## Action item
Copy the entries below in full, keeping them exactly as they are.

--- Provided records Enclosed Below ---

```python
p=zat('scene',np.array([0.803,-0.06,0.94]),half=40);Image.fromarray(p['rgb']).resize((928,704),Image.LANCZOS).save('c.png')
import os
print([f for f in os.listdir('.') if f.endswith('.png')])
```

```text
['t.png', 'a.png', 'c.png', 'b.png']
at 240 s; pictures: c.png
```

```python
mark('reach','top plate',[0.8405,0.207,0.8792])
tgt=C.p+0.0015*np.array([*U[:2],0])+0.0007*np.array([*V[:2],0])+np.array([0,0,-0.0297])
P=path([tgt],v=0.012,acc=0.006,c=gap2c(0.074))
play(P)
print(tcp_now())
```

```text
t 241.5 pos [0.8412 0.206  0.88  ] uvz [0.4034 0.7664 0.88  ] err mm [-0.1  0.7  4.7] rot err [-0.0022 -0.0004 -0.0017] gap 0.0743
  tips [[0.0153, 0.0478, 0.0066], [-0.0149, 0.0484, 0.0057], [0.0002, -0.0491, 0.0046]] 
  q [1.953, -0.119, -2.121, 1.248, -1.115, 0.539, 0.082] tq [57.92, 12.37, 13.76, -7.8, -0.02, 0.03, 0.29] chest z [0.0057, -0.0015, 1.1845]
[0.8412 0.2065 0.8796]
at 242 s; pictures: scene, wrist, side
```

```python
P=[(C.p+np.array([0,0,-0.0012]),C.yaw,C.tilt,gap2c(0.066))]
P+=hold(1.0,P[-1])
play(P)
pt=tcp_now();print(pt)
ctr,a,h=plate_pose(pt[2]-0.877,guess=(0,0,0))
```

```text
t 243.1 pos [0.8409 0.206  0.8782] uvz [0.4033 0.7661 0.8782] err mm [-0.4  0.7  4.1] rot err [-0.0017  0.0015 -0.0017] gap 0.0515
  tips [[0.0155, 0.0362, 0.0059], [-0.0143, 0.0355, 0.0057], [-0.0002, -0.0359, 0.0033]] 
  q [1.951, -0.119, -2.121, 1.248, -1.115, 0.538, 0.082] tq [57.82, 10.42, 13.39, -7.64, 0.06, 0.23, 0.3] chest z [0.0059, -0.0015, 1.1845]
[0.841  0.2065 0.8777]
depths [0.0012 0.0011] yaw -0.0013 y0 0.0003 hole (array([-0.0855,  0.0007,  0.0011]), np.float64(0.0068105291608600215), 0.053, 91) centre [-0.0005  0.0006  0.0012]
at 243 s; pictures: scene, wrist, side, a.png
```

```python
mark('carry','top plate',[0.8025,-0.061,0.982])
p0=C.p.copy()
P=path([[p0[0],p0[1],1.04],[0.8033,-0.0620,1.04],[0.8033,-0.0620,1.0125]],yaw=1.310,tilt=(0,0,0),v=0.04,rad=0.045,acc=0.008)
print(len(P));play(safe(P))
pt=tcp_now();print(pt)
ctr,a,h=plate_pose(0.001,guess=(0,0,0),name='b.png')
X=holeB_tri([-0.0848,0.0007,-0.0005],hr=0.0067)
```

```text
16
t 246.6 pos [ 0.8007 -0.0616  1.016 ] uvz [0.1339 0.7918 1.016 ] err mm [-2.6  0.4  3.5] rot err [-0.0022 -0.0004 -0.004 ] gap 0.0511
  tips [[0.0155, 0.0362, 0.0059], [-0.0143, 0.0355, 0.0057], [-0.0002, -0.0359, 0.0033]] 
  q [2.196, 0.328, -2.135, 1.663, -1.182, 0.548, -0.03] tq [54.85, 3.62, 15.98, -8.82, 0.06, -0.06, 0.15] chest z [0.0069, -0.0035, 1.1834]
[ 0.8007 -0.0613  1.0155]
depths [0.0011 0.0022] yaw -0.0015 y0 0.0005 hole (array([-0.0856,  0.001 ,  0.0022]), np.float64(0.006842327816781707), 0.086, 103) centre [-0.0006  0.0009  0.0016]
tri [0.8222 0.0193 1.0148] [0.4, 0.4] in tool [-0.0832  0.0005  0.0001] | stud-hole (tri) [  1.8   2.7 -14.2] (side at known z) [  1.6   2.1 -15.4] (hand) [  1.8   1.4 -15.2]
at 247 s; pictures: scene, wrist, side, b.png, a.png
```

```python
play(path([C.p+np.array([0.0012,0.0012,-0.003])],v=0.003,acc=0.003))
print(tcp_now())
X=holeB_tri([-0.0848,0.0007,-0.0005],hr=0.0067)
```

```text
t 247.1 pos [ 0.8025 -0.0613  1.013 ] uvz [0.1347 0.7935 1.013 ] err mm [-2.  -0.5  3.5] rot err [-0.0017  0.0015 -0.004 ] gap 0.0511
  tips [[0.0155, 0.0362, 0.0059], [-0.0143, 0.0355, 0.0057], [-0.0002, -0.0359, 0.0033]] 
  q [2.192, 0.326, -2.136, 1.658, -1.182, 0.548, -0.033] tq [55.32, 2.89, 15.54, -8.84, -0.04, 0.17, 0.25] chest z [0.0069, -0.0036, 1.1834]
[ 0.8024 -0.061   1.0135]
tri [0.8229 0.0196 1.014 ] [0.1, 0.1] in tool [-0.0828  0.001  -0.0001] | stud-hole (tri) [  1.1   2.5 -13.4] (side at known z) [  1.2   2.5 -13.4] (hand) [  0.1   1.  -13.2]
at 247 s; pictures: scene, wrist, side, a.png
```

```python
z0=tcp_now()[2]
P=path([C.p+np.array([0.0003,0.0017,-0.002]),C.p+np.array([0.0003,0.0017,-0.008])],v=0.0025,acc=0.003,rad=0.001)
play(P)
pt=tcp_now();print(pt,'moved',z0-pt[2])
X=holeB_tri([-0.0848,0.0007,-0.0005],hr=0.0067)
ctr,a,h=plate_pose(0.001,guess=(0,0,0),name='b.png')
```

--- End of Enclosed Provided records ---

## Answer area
```python
p=zat('scene',np.array([0.803,-0.06,0.94]),half=40);Image.fromarray(p['rgb']).resize((928,704),Image.LANCZOS).save('c.png')
import os
print([f for f in os.listdir('.') if f.endswith('.png')])
```

```text
['t.png', 'a.png', 'c.png', 'b.png']
at 240 s; pictures: c.png
```

```python
mark('reach','top plate',[0.8405,0.207,0.8792])
tgt=C.p+0.0015*np.array([*U[:2],0])+0.0007*np.array([*V[:2],0])+np.array([0,0,-0.0297])
P=path([tgt],v=0.012,acc=0.006,c=gap2c(0.074))
play(P)
print(tcp_now())
```

```text
t 241.5 pos [0.8412 0.206  0.88  ] uvz [0.4034 0.7664 0.88  ] err mm [-0.1  0.7  4.7] rot err [-0.0022 -0.0004 -0.0017] gap 0.0743
  tips [[0.0153, 0.0478, 0.0066], [-0.0149, 0.0484, 0.0057], [0.0002, -0.0491, 0.0046]] 
  q [1.953, -0.119, -2.121, 1.248, -1.115, 0.539, 0.082] tq [57.92, 12.37, 13.76, -7.8, -0.02, 0.03, 0.29] chest z [0.0057, -0.0015, 1.1845]
[0.8412 0.2065 0.8796]
at 242 s; pictures: scene, wrist, side
```

```python
P=[(C.p+np.array([0,0,-0.0012]),C.yaw,C.tilt,gap2c(0.066))]
P+=hold(1.0,P[-1])
play(P)
pt=tcp_now();print(pt)
ctr,a,h=plate_pose(pt[2]-0.877,guess=(0,0,0))
```

```text
t 243.1 pos [0.8409 0.206  0.8782] uvz [0.4033 0.7661 0.8782] err mm [-0.4  0.7  4.1] rot err [-0.0017  0.0015 -0.0017] gap 0.0515
  tips [[0.0155, 0.0362, 0.0059], [-0.0143, 0.0355, 0.0057], [-0.0002, -0.0359, 0.0033]] 
  q [1.951, -0.119, -2.121, 1.248, -1.115, 0.538, 0.082] tq [57.82, 10.42, 13.39, -7.64, 0.06, 0.23, 0.3] chest z [0.0059, -0.0015, 1.1845]
[0.841  0.2065 0.8777]
depths [0.0012 0.0011] yaw -0.0013 y0 0.0003 hole (array([-0.0855,  0.0007,  0.0011]), np.float64(0.0068105291608600215), 0.053, 91) centre [-0.0005  0.0006  0.0012]
at 243 s; pictures: scene, wrist, side, a.png
```

```python
mark('carry','top plate',[0.8025,-0.061,0.982])
p0=C.p.copy()
P=path([[p0[0],p0[1],1.04],[0.8033,-0.0620,1.04],[0.8033,-0.0620,1.0125]],yaw=1.310,tilt=(0,0,0),v=0.04,rad=0.045,acc=0.008)
print(len(P));play(safe(P))
pt=tcp_now();print(pt)
ctr,a,h=plate_pose(0.001,guess=(0,0,0),name='b.png')
X=holeB_tri([-0.0848,0.0007,-0.0005],hr=0.0067)
```

```text
16
t 246.6 pos [ 0.8007 -0.0616  1.016 ] uvz [0.1339 0.7918 1.016 ] err mm [-2.6  0.4  3.5] rot err [-0.0022 -0.0004 -0.004 ] gap 0.0511
  tips [[0.0155, 0.0362, 0.0059], [-0.0143, 0.0355, 0.0057], [-0.0002, -0.0359, 0.0033]] 
  q [2.196, 0.328, -2.135, 1.663, -1.182, 0.548, -0.03] tq [54.85, 3.62, 15.98, -8.82, 0.06, -0.06, 0.15] chest z [0.0069, -0.0035, 1.1834]
[ 0.8007 -0.0613  1.0155]
depths [0.0011 0.0022] yaw -0.0015 y0 0.0005 hole (array([-0.0856,  0.001 ,  0.0022]), np.float64(0.006842327816781707), 0.086, 103) centre [-0.0006  0.0009  0.0016]
tri [0.8222 0.0193 1.0148] [0.4, 0.4] in tool [-0.0832  0.0005  0.0001] | stud-hole (tri) [  1.8   2.7 -14.2] (side at known z) [  1.6   2.1 -15.4] (hand) [  1.8   1.4 -15.2]
at 247 s; pictures: scene, wrist, side, b.png, a.png
```

```python
play(path([C.p+np.array([0.0012,0.0012,-0.003])],v=0.003,acc=0.003))
print(tcp_now())
X=holeB_tri([-0.0848,0.0007,-0.0005],hr=0.0067)
```

```text
t 247.1 pos [ 0.8025 -0.0613  1.013 ] uvz [0.1347 0.7935 1.013 ] err mm [-2.  -0.5  3.5] rot err [-0.0017  0.0015 -0.004 ] gap 0.0511
  tips [[0.0155, 0.0362, 0.0059], [-0.0143, 0.0355, 0.0057], [-0.0002, -0.0359, 0.0033]] 
  q [2.192, 0.326, -2.136, 1.658, -1.182, 0.548, -0.033] tq [55.32, 2.89, 15.54, -8.84, -0.04, 0.17, 0.25] chest z [0.0069, -0.0036, 1.1834]
[ 0.8024 -0.061   1.0135]
tri [0.8229 0.0196 1.014 ] [0.1, 0.1] in tool [-0.0828  0.001  -0.0001] | stud-hole (tri) [  1.1   2.5 -13.4] (side at known z) [  1.2   2.5 -13.4] (hand) [  0.1   1.  -13.2]
at 247 s; pictures: scene, wrist, side, a.png
```

```python
z0=tcp_now()[2]
P=path([C.p+np.array([0.0003,0.0017,-0.002]),C.p+np.array([0.0003,0.0017,-0.008])],v=0.0025,acc=0.003,rad=0.001)
play(P)
pt=tcp_now();print(pt,'moved',z0-pt[2])
X=holeB_tri([-0.0848,0.0007,-0.0005],hr=0.0067)
ctr,a,h=plate_pose(0.001,guess=(0,0,0),name='b.png')
```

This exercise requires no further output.